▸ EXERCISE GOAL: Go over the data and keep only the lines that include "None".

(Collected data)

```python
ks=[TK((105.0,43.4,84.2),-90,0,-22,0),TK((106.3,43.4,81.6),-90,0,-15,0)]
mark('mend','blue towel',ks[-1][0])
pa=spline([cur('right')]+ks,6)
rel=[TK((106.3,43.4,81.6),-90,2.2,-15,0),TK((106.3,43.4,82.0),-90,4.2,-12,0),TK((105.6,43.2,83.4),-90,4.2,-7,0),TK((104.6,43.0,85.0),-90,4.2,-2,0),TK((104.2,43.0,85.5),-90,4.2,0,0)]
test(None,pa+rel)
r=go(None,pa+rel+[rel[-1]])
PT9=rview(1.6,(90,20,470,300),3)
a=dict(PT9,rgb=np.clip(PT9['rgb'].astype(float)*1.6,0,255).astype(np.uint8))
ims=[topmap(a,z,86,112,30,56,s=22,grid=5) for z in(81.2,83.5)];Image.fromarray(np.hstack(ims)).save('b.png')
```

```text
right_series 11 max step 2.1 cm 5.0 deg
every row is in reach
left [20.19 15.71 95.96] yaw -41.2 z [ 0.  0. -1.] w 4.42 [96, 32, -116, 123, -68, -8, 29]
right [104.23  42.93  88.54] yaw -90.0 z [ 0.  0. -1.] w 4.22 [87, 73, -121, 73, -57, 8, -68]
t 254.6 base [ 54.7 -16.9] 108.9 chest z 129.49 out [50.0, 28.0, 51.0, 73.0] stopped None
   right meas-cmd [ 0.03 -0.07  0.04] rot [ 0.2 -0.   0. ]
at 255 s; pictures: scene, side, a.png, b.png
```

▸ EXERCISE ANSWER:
test(None,pa+rel)
r=go(None,pa+rel+[rel[-1]])
t 254.6 base [ 54.7 -16.9] 108.9 chest z 129.49 out [50.0, 28.0, 51.0, 73.0] stopped None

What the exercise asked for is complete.